Por Paulo Kliass
Passado o período da ressaca provocada pelos resultados das eleições municipais, as atenções se voltam novamente para os aspectos da continuidade das diferentes áreas da política do governo Bolsonaro. Apesar da unanimidade em torno do fato de que o Presidente e seu círculo mais íntimo foram mesmo os grandes derrotados no pleito de novembro, o fato é que ele ainda deverá ser o ocupante do Palácio do Planalto por mais um biênio.
Parece não restar dúvidas que a combinação da derrota de seu ídolo Donald Trump nos Estados Unidos e o fraco desempenho da maioria dos candidatos apoiados por Bolsonaro nos municípios deve levar a mudanças em sua forma de governar. A velha fórmula de uma “nova forma de fazer política” está indo para debaixo do tapete e o capitão já começa chamar os líderes do chamado “centrão” e dos demais partidos do fisiologismo para compor sua base aliada no Congresso Nacional.
Trata-se de uma operação com características mais acentuadas de um bloco defensivo e menos de uma artilharia ofensiva de proposições inovadoras. Bolsonaro sente a cada dia o aumento de sua impopularidade, sentimento generalizado pelo país afora e que se expressa por meio das inúmeras pesquisas de opinião a respeito de seu governo. Assim, as gavetas abarrotadas da Presidência da Câmara com pedidos de impeachment podem ser uma variável problemática em qualquer momento de arrefecimento da tensão política na sociedade e no próprio parlamento. O obstáculo a tal iniciativa pode vir da sopa de letrinhas de agremiações partidárias fisiológicas, sempre disposta a oferecer seus votos em troca de verbas e cargos que facilitem a vida dos parlamentares nas eleições de 2022.

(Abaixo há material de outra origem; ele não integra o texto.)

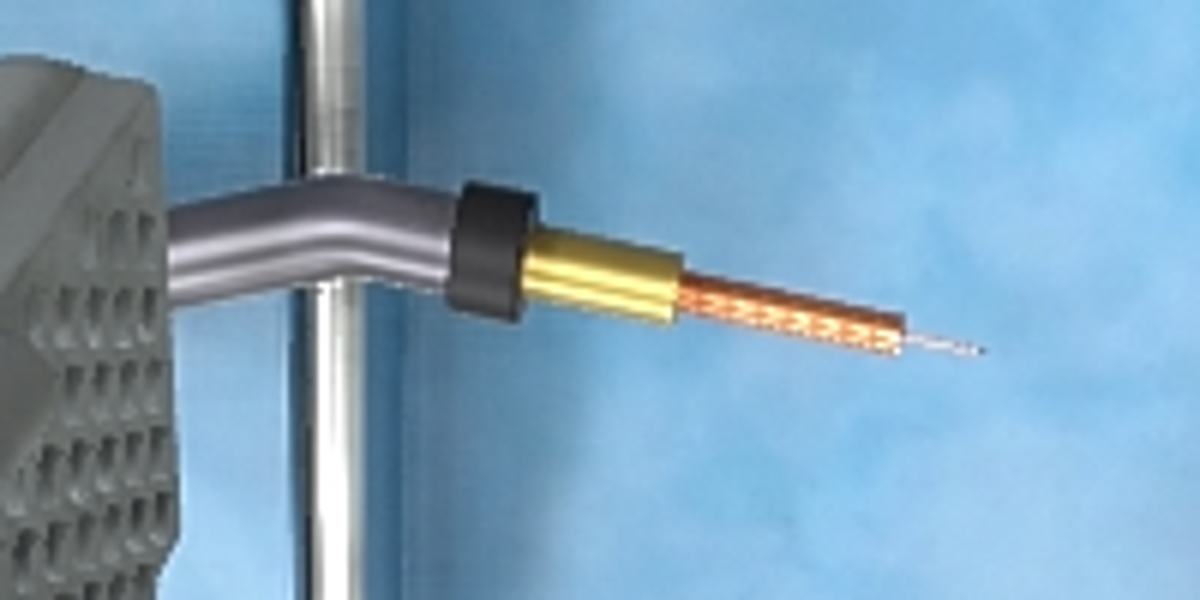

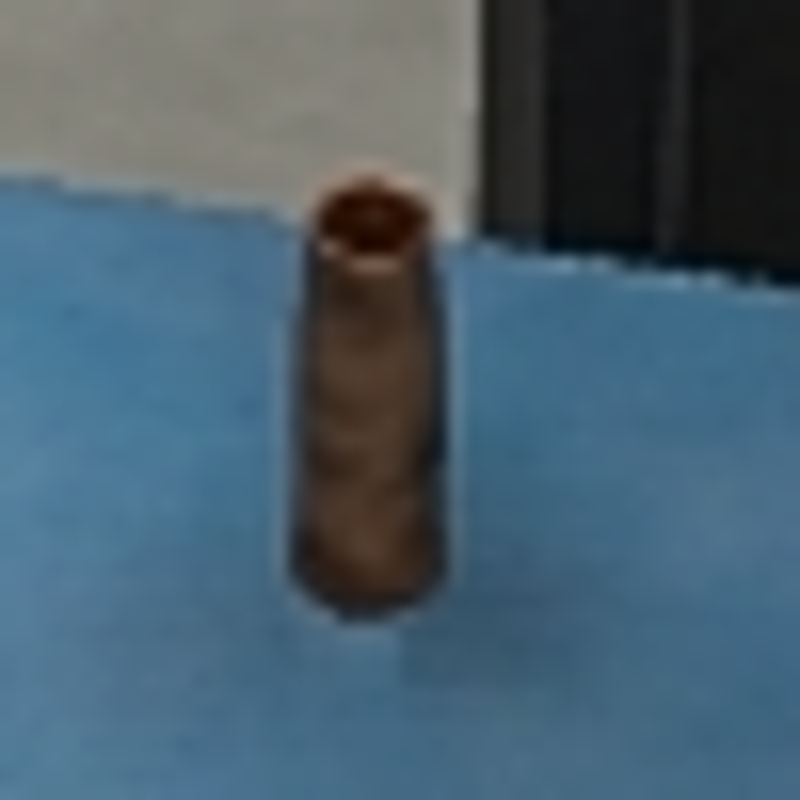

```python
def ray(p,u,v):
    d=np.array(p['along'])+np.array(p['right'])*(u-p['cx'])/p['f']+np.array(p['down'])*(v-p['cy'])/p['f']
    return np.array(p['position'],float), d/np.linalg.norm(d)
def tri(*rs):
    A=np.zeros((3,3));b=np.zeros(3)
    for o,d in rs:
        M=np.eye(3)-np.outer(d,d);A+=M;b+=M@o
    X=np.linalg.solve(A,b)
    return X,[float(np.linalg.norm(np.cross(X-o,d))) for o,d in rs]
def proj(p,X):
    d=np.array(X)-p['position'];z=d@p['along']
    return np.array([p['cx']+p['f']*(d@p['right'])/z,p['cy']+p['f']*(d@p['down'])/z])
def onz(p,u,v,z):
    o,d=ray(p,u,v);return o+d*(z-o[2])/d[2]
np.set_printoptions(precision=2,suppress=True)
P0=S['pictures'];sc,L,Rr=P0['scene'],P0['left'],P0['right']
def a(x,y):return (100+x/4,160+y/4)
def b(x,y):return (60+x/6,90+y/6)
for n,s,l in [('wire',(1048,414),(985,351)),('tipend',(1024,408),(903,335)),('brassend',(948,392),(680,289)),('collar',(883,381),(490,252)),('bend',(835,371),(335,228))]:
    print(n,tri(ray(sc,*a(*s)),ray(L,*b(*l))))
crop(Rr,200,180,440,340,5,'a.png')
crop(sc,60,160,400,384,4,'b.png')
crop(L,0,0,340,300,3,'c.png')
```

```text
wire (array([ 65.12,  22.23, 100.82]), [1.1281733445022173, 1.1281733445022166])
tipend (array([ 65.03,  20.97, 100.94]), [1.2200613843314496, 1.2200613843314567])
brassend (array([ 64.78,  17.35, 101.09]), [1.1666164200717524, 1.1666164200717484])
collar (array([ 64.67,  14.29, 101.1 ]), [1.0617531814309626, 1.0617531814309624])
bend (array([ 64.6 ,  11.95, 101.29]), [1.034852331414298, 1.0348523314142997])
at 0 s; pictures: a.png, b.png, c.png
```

Derrota de Trump e de Bolsonaro: mudanças no governo?
A política externa também deverá ser objeto de alguma virada de eixo. Sem a referência de Trump na Casa Branca, Bolsonaro perde um aliado estratégico em suas trapalhadas e desvarios no cenário internacional. As contumazes cutucadas contra a China, por exemplo, devem ser substituídas por algum tipo de realinhamento orientado pelo pragmatismo. É óbvio que esse cenário leva em conta a existência de alguma dose de racionalidade na condução do Itamaraty, hipótese que parece incompatível com a presença de uma figura como Araújo à frente da pasta. Já fazem alguns anos que a China tornou-se o principal parceiro comercial do Brasil, bem como um destino essencial para boa parte das nossas exportações de produtos agrícolas. A ver por quanto tempo os representantes do agronegócio vão aguentar a continuidade das declarações em rompante do governo, que apenas fazem atrapalhar a segurança de seu faturamento.
O isolamento internacional e diplomático a que nos levou o núcleo mais ideológico do bolsonarismo também deve sofrer algum revés na questão do meio ambiente. O negacionismo expresso quase diariamente pelo Chefe do Executivo se choca com as imagens dos incêndios criminosos no Pantanal, os índices crescentes de desmatamento, o apoio à invasão ilegal de garimpos clandestinos e o desprezo pelos cientistas que apresentam os riscos da continuidade desse modelo de exploração irresponsável de nossos recursos naturais. A pressão exercida pela comunidade internacional, em especial pelos governos dos países europeus, não mais contará com o colchão de amortecimento que era oferecido pela diplomacia de Trump. O Brasil provavelmente deverá oferecer algumas notícias positivas nesse front, caso tenha interesse em manter o fluxo comercial para aquele continente.